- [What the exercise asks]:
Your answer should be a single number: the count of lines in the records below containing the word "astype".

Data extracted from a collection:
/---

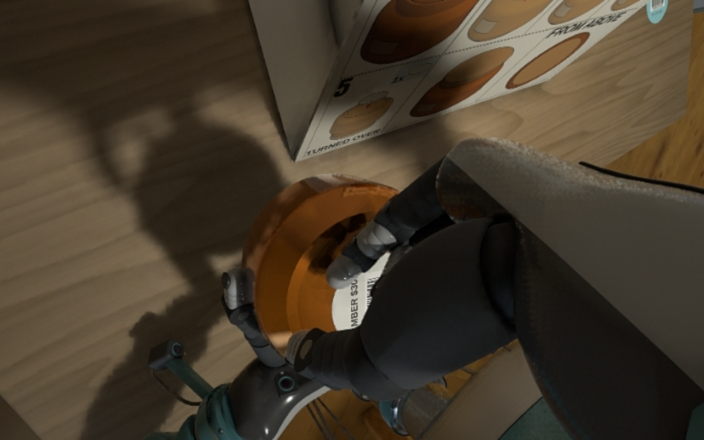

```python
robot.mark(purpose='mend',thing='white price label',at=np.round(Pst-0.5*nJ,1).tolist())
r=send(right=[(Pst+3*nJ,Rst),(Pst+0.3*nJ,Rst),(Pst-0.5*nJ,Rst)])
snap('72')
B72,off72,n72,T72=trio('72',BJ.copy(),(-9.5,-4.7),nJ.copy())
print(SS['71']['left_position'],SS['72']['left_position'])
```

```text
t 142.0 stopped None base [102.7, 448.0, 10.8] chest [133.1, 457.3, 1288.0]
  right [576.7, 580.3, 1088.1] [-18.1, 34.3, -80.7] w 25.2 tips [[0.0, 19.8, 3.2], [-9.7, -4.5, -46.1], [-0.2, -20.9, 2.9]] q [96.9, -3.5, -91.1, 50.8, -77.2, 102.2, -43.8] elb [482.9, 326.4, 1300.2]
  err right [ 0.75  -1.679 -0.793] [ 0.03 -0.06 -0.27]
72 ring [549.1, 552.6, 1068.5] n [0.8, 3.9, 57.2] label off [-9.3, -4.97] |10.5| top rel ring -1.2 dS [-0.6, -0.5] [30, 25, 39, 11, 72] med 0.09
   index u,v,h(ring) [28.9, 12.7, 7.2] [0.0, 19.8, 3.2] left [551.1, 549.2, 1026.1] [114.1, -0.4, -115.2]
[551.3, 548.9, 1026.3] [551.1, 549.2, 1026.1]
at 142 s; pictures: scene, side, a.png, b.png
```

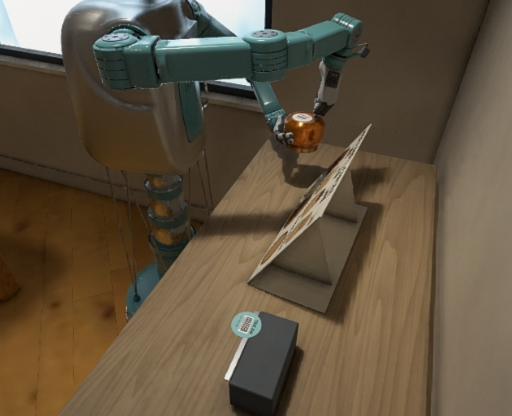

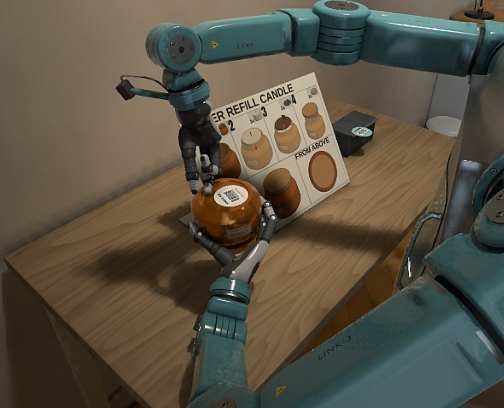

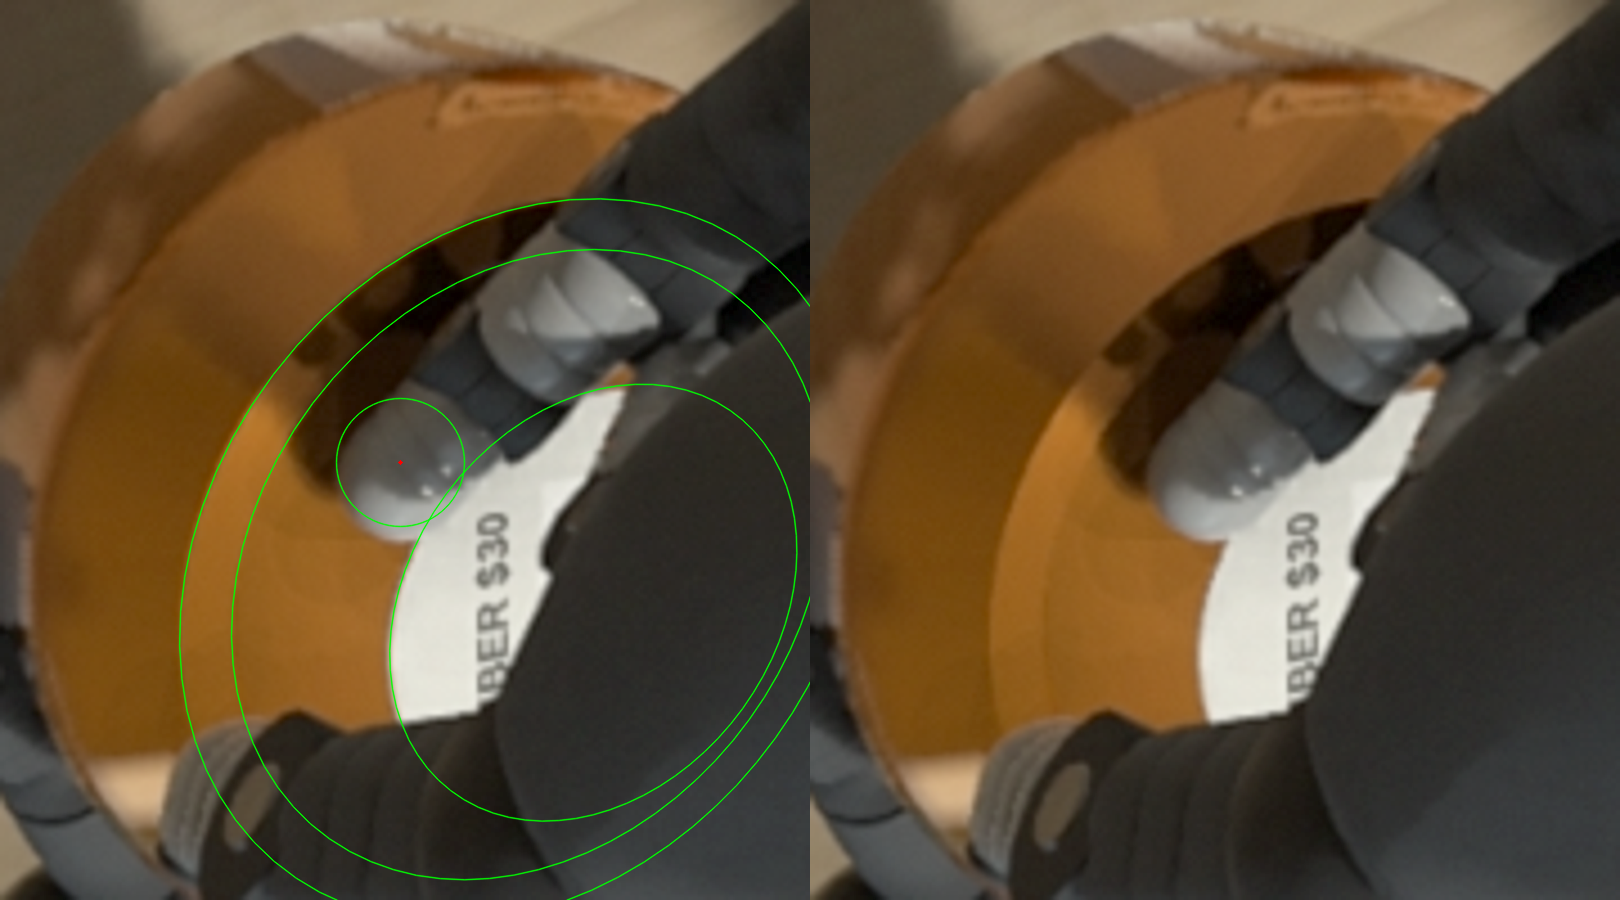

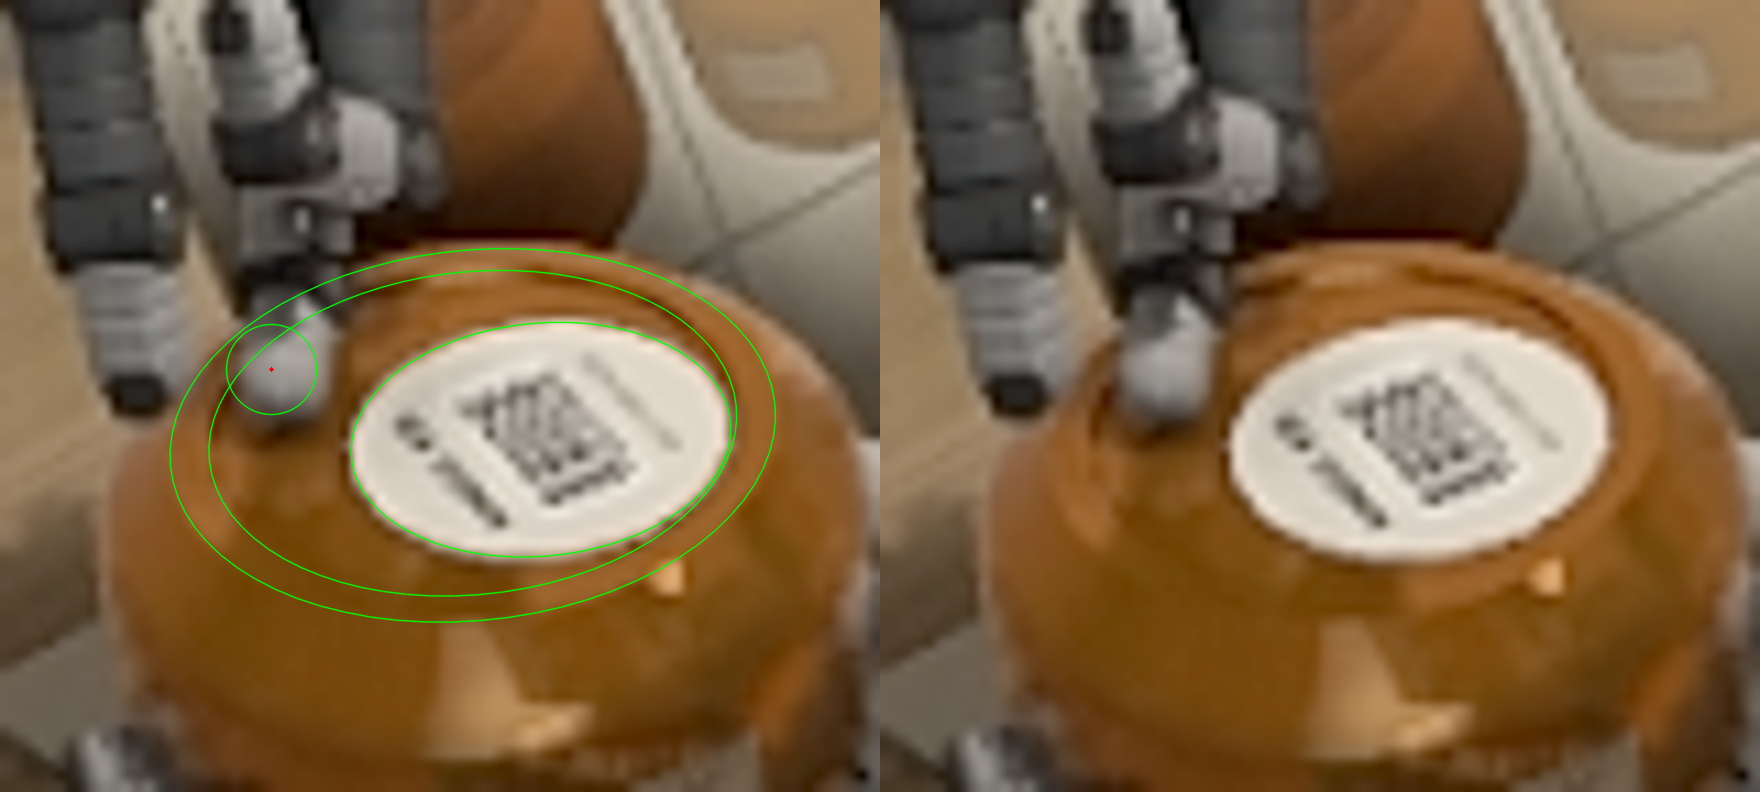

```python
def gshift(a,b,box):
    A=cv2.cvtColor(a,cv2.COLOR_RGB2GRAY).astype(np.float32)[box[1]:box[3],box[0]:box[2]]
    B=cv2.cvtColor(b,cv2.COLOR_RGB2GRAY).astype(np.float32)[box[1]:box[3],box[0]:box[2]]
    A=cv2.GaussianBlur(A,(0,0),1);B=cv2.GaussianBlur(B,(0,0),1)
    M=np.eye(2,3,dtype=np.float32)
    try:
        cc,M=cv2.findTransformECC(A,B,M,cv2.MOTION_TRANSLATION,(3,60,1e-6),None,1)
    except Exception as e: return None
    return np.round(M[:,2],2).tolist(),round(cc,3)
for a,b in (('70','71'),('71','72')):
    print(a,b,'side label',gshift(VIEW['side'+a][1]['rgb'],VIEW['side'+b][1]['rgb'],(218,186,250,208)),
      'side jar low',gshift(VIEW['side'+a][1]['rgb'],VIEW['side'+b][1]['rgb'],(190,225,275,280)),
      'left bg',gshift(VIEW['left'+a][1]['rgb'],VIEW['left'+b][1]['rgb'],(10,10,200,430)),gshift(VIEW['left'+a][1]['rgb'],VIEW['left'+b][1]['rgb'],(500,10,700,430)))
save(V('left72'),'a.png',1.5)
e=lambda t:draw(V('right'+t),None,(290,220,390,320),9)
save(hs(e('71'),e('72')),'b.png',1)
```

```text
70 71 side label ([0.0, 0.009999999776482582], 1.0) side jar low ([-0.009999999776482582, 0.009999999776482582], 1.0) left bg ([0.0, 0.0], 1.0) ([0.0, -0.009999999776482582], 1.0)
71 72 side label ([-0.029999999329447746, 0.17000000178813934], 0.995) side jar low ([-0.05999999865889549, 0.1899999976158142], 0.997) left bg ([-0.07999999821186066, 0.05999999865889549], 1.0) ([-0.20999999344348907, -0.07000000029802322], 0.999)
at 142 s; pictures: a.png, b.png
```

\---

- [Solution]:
2